Early August 1945 was a confusing time for many Americans, who were experiencing some combination of celebration, sadness and foreboding.
The war in Europe was over, bringing home thousands of gleeful troops by ship. Yet newspapers were still catching up on reports of individual soldiers killed during winter and spring, while men continued to die in the Pacific. That meant Americans were learning nearly every day the names of friends and neighbors who did not make it back.
What would it take to defeat Japan and finally bring World War II to a close? The conventional wisdom was pessimistic — only a U.S. ground invasion would bring down the empire, requiring the deployment of 1 million men to Japan at a cost of hundreds of thousands more American lives.
And then suddenly, 75 years ago this week, the world changed forever, in ways grasped immediately, excitedly, but also hinted at darkly.
On Aug. 6, 1945, an American B-29 obliterated Hiroshima, Japan, with a secret weapon of ferocious untamed power — the first atomic bomb. On that day, at 9 a.m. E.T., President Harry Truman announced the existence of the bomb and reported the destruction of Hiroshima. The bomb, he warned, represented a revolutionary escalation of warfare. “It is a harnessing of the basic power of the universe,” Truman declared. “The force from which the sun draws its power has been loosed against those who brought war to the Far East.”

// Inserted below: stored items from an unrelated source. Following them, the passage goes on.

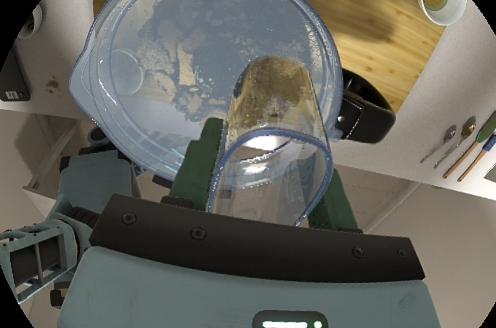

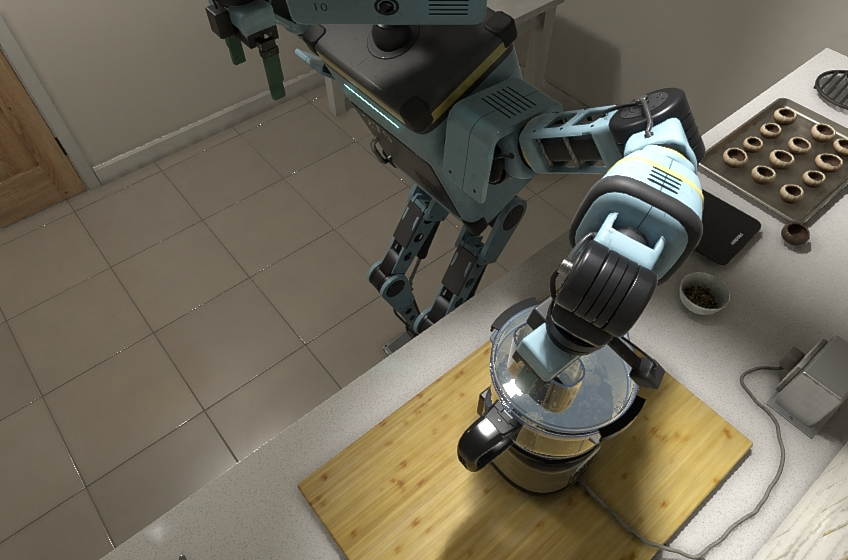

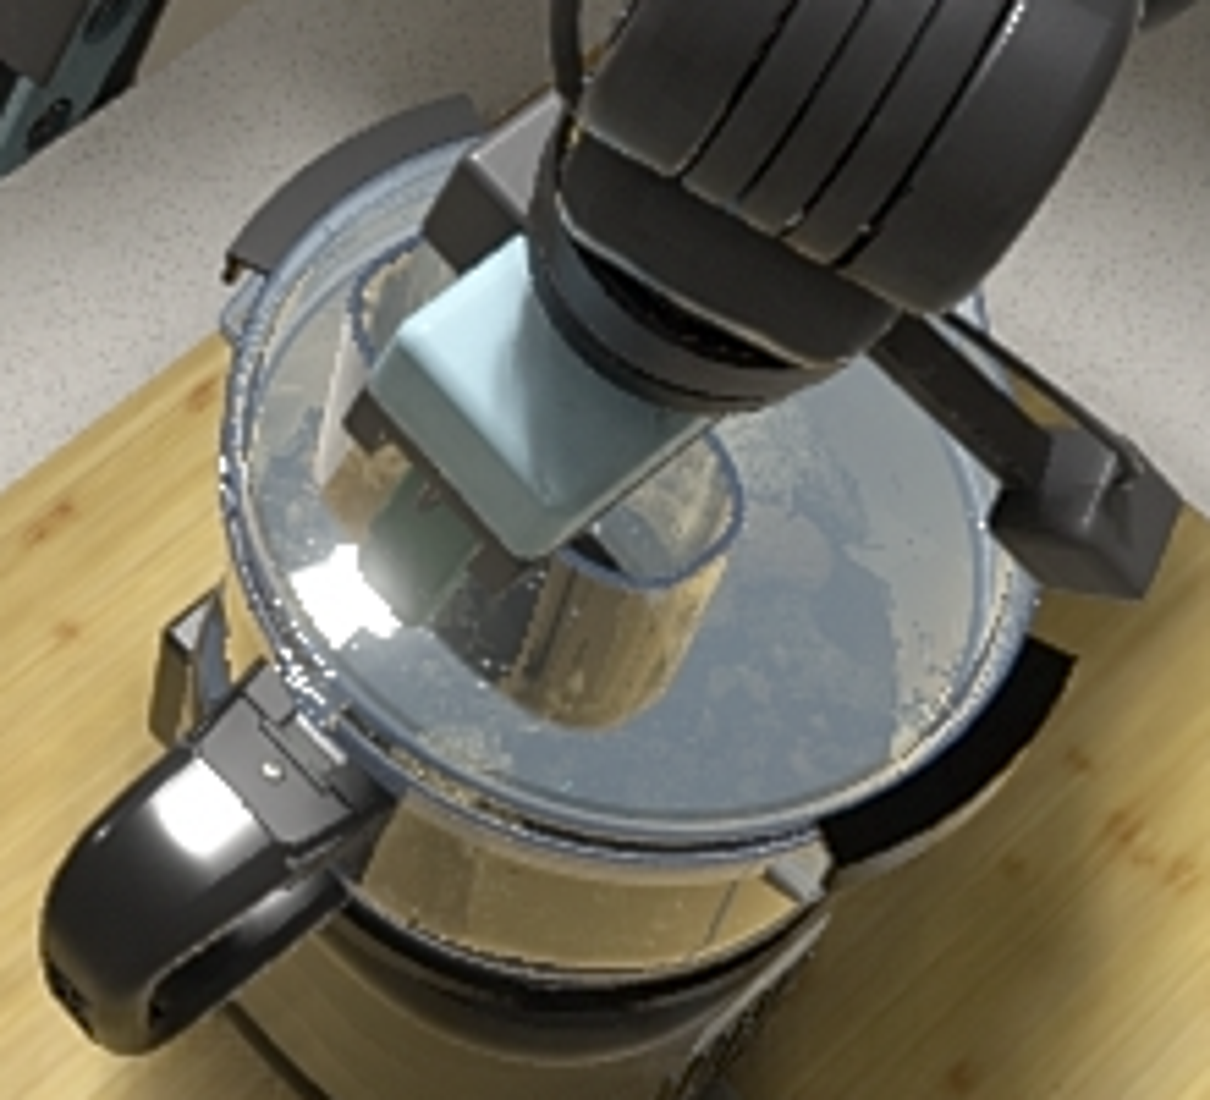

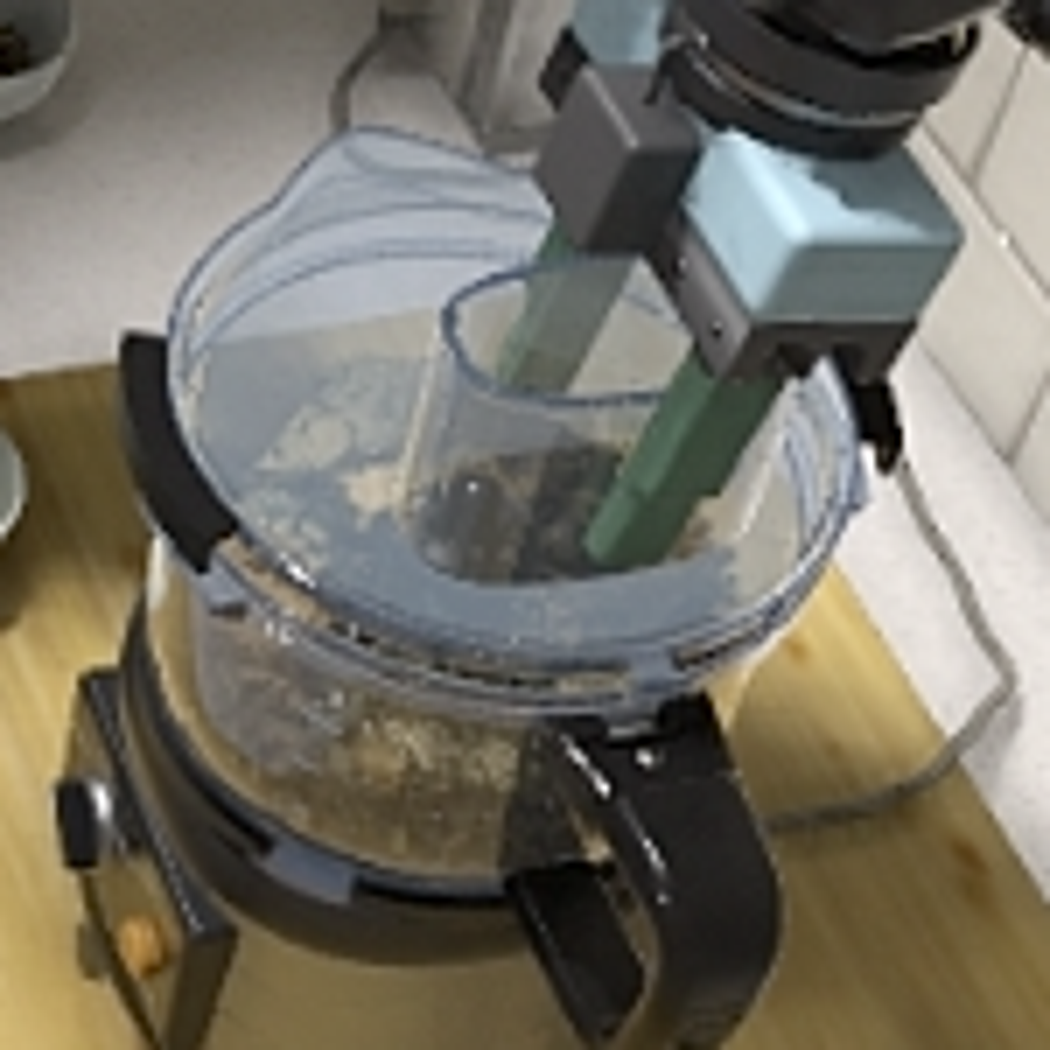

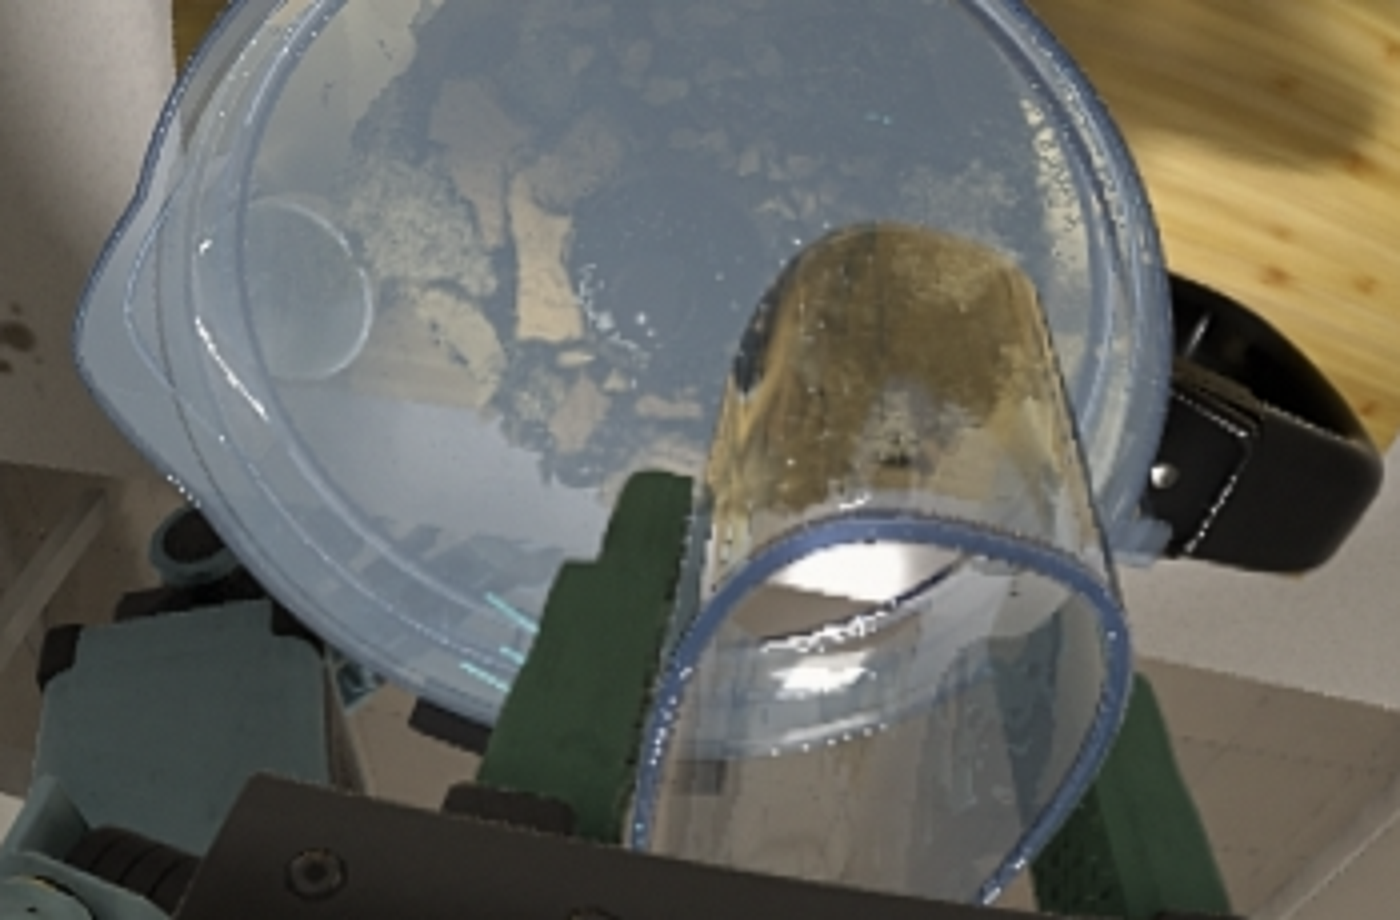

When Japan refused to surrender, the United States dropped a second bomb Aug. 9 on Nagasaki, leveling that city. The death toll from the two attacks totaled at least 225,000. Many victims suffered terrible burns and radiation sickness that would linger and kill later.
While it took Japan until Aug. 15 to announce its surrender, Americans recognized immediately after Hiroshima and Nagasaki that the war soon would be over, the invasion of the Japanese main islands could be called off and the terrible burden of fighting — and losing more young men — finally would lift.
“We hail this victory with gratitude,” the Chicago Tribune Editorial Board said on Aug. 11. “It means peace. Whatever uncertainties the peace contains, it will be peace, and in countless American homes long overhung with dread the day is one of Thanksgiving …
“The victory is not an occasion for national boasting. It speaks for itself. The deeds of American seamen, soldiers, and airmen cannot be enhanced by words we speak at home. They accomplished the impossible. They were backed by American production, which also accomplished the impossible.”
The Aug. 7 Tribune provided a broad account of Hiroshima and the bomb. The front page unveiled the spectacular scientific achievement and role the University of Chicago played in its development, while making clear the Atomic Age represented a frightful advance in humanity’s capacity to maim and destroy.
What did it mean? The Tribune suggested that these “terrible engines of death” had the potential to reorder world power. Whole cities now could be annihilated far more efficiently than conventional bombs had done. If the Nazis had won the race to harness the atom, Hitler could have won the war. In time, entire continents would exist under the shadow of potential annihilation. Might the Soviet Union become America’s next foe? “The secret of the weapon is being shared with Britain and Canada,” the Tribune reported, “but is not to be imparted to Russia, France and other countries pending a survey of the imagination-baffling implications of its uses for war and peace.”
Folks at the University of Chicago finally were able to confirm their contribution. Five thousand scientists and technicians had labored in secret for three years to help “wrest the secret of atomic energy from the universe,” the Tribune wrote. Only the university’s purchasing agent was said to have grasped the enormity of the project because of the “mounds of materials” requisitioned by researchers.
Scientific pride did not replace horror. When J. Robert Oppenheimer, head of the secret weapons laboratory at Los Alamos, New Mexico, witnessed the first test of the bomb in July 1945, he said later, “we knew the world would not be the same.” Some witnesses laughed, some cried. Oppenheimer said he contemplated a line of Hindu scripture: “Now I am become death, the destroyer of worlds.”
The debate over whether the decision to drop the bomb was right, was moral, is easily misdirected. Japanese military leaders could not win the war, nor could they bring themselves to concede defeat. Until the A-bombing, fighting was certain to continue at tremendous cost to the people of both America and Japan. The Aug. 7 Tribune brought reminders. There were 21 U.S. dead after a destroyer hit a mine in the Philippines. There were 33 Chicago-area men reported wounded in various incidents. Then there was a brief story about an Evanston, Illinois, flyer lost during an air raid on Japan:
Second Lt. Eugene F. Kelly, 22, of Evanston, a bombardier on a B-29 which participated in the first raid over Tokyo, was killed March 11 en route to a B-29 raid on Nagoya, his parents have been advised. Kelly, who attended Northwestern University for two years, is survived by his widow, Mrs. Dorothy Nelson Kelly.